Cystic fibrosis (CF) is a disease caused by mutations in the gene coding for the cystic fibrosis transmembrane conductance regulator (CFTR), a chloride channel. Mutations are classified into six classes with phenotypes from no CFTR protein synthesis to misfolding and/or functional defects.
Over the past seven years the FDA approved several novel small molecules that partially correct defects of different mutation classes of CFTR. This has triggered broad efforts to find better and/or different small molecule modulators that address even more CF disease-causing mutations. Here we present screening assays for two classes of CFTR variants: (1) F508del (causing protein misfolding and severely impaired cellular trafficking) and (2) premature termination codon (PTC) mutations, resulting in stop codons in the open reading frame of CFTR and no functional expression.
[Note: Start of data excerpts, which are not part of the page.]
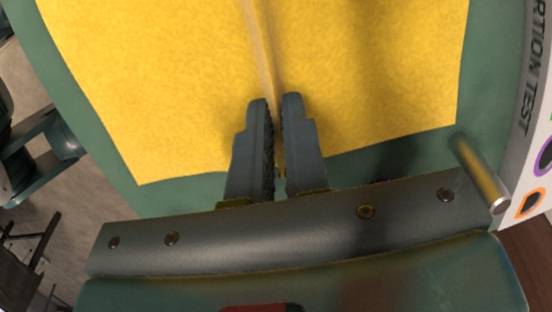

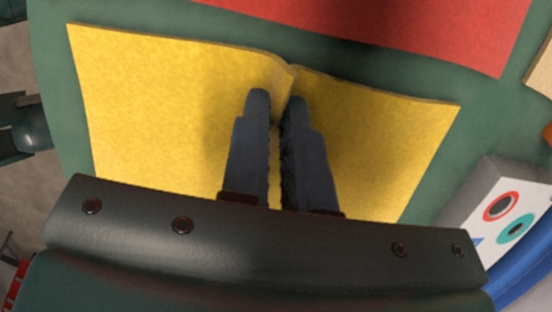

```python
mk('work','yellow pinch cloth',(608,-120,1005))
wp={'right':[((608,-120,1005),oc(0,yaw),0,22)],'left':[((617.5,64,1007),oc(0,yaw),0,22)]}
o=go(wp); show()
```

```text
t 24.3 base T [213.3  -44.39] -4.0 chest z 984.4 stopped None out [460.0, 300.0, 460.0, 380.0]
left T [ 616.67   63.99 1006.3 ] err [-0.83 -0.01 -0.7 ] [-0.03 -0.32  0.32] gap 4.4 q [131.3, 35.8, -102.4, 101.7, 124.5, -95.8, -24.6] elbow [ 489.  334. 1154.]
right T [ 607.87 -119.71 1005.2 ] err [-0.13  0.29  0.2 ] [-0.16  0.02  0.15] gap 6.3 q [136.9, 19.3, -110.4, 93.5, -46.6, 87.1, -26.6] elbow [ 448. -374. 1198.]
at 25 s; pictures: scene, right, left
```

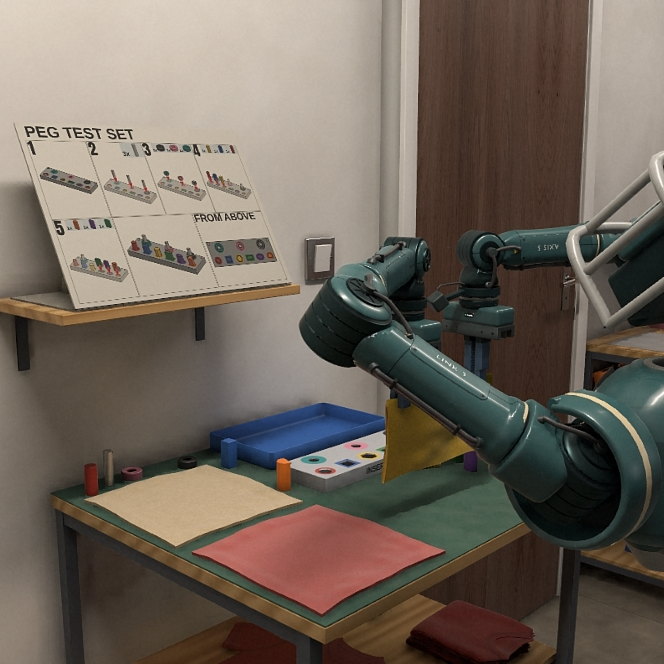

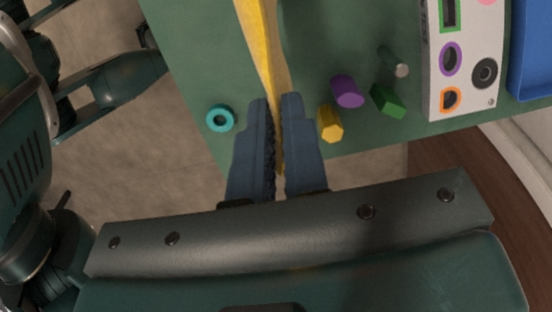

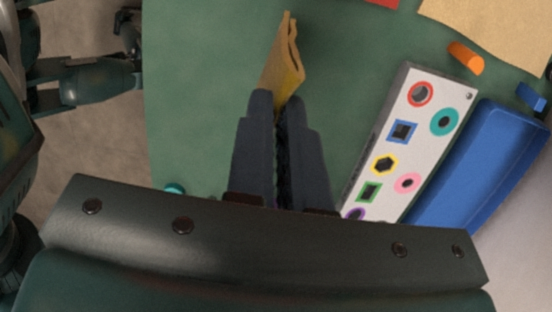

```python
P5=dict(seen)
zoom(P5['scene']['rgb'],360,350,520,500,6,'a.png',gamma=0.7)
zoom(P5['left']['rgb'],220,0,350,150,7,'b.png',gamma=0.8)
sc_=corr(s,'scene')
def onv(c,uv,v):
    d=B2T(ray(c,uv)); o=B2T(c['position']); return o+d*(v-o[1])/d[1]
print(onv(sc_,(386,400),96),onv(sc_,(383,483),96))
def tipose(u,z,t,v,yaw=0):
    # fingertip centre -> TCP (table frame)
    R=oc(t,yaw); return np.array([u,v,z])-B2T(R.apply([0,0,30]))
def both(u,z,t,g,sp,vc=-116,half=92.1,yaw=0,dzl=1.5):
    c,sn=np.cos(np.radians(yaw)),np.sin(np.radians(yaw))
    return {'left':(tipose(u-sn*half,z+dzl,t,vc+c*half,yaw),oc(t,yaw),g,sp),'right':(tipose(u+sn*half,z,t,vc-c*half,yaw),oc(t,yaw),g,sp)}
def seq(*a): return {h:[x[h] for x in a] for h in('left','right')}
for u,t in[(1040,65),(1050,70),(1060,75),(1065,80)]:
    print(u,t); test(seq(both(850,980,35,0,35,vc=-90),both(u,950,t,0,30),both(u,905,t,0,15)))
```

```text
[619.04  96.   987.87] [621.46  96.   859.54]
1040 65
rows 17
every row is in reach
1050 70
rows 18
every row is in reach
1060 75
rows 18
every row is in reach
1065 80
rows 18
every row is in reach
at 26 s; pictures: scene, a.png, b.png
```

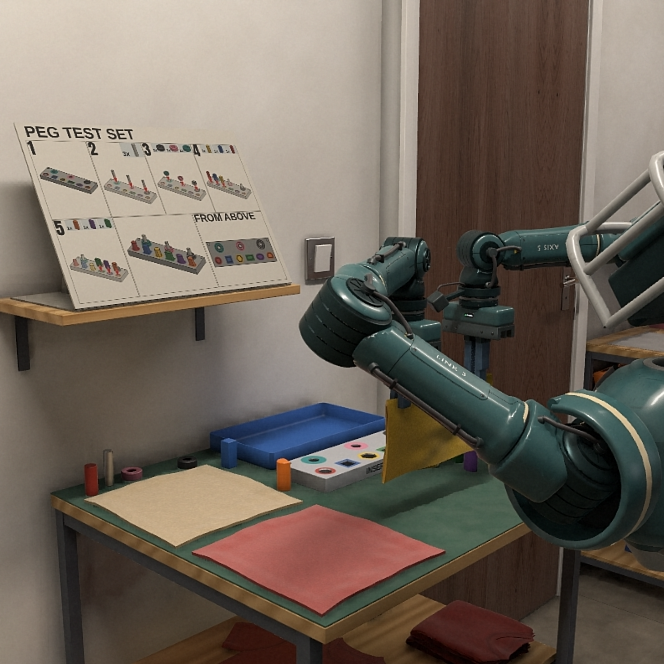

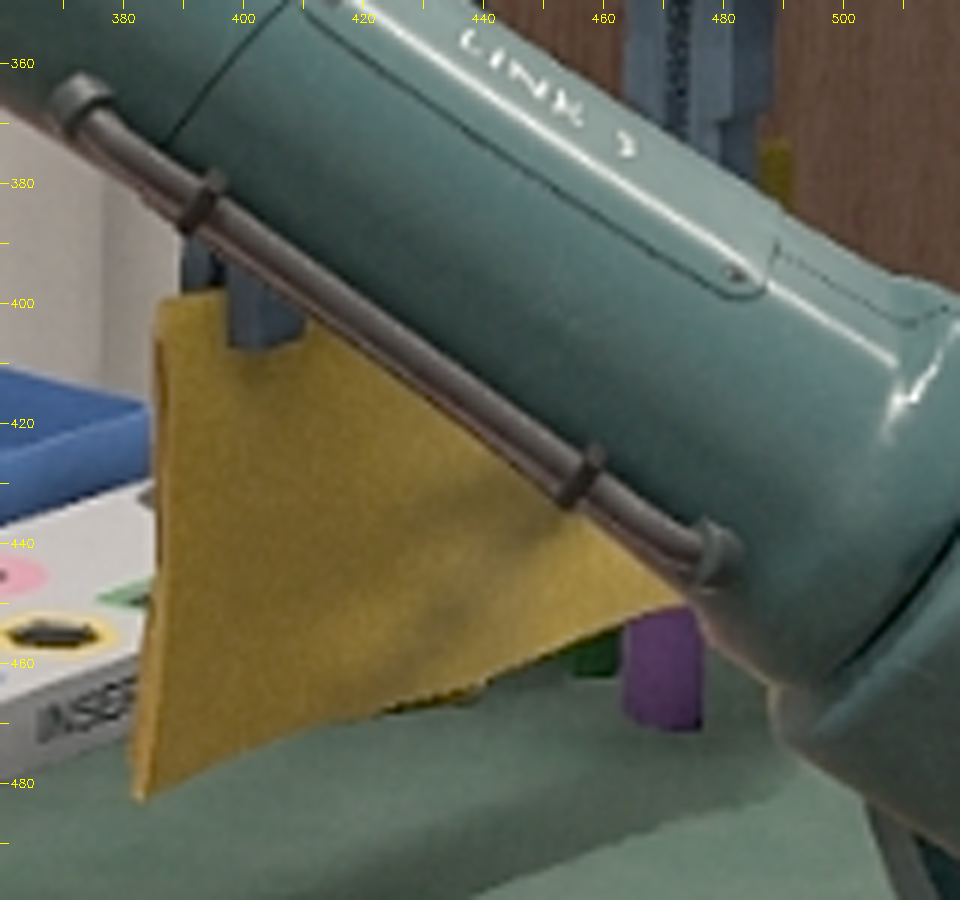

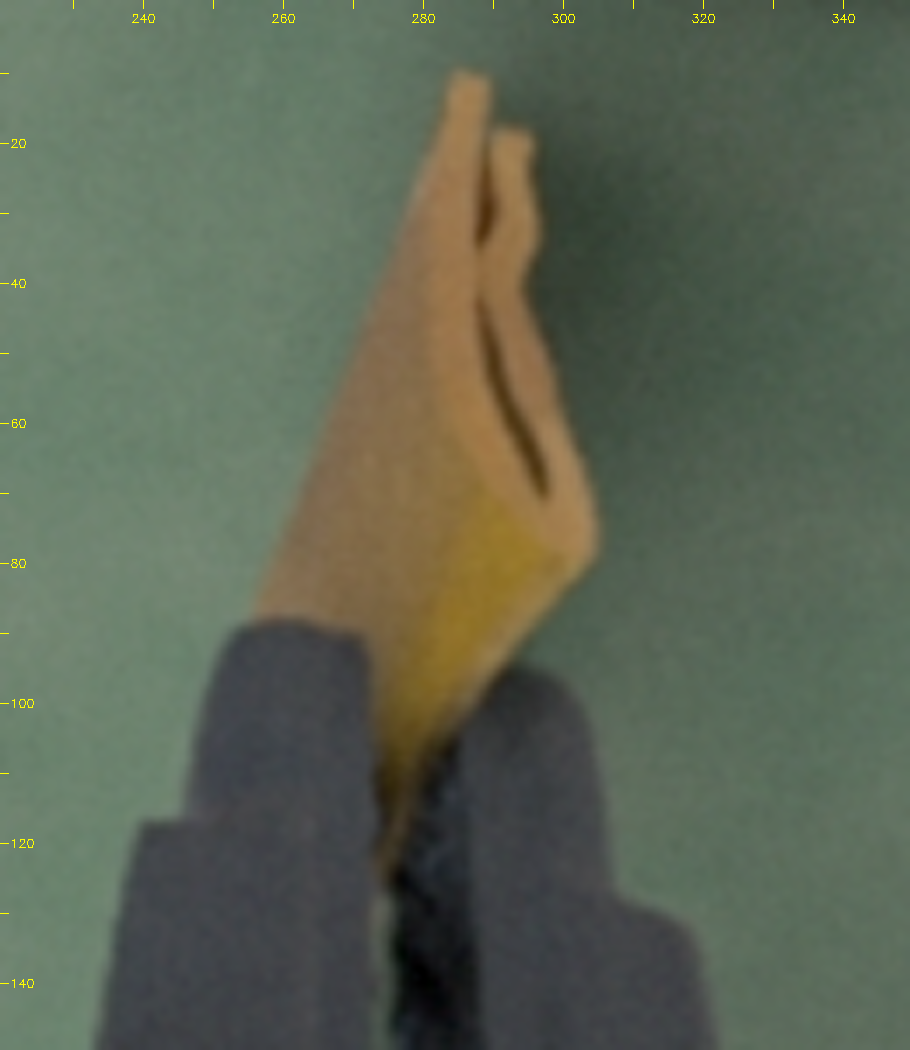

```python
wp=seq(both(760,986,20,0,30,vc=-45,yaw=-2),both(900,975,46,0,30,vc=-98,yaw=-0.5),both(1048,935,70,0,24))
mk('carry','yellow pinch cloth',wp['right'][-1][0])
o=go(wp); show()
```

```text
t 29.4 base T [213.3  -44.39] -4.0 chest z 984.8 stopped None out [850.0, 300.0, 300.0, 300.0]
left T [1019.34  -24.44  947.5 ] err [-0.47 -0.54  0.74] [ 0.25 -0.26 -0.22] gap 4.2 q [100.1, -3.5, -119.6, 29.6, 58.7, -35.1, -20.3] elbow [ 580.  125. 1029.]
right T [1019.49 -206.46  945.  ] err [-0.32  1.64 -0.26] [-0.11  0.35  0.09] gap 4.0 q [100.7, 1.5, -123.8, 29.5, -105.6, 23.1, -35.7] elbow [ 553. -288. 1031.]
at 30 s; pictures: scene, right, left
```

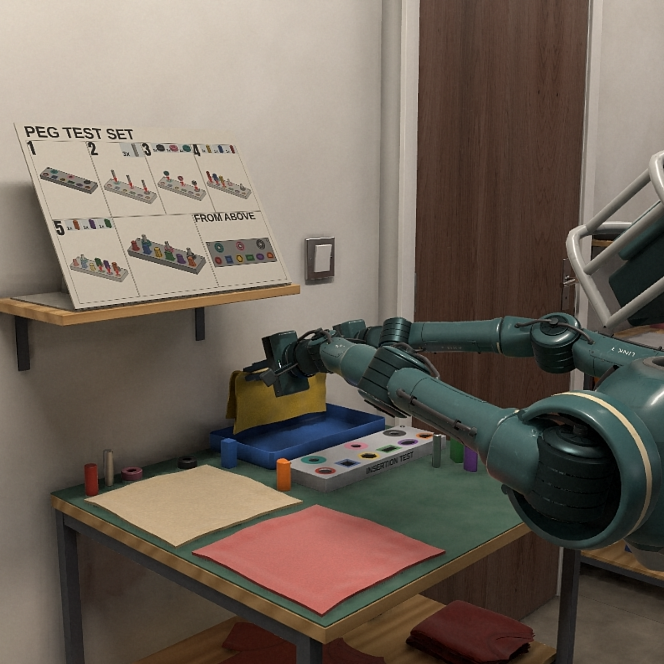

Assays need to address the primary defects of these specific mutation types. A differential screening approach allows the discovery of class-specific hit molecules.
CFTR F508del leads to (1) misfolding of the nucleotide-binding domain 1 (NBD1) of CFTR and (2) perturbs normal interdomain interaction in the CFTR protein. An efficient therapy needs to address both protein folding defects for CFTR for rescue of CFTR functional expression. Suppressing one defect may allow identification of modulators of the 2nd defect. Thus, using specific suppressor mutations (R555K to restore NBD1 folding or R1070W to rescue domain-domain interactions, allelic screens were developed to enrich for small molecules that preferentially modulate interdomain interactions or NBD1 folding, respectively. The phenotypic screen relies on mammalian cells expressing CFTR F508del with the suppressor mutations and a reporter gene fused into an extracellular loop of CFTR. Hits from the two assays were further tested for complementary effects on trafficking rescue of CFTR F508del.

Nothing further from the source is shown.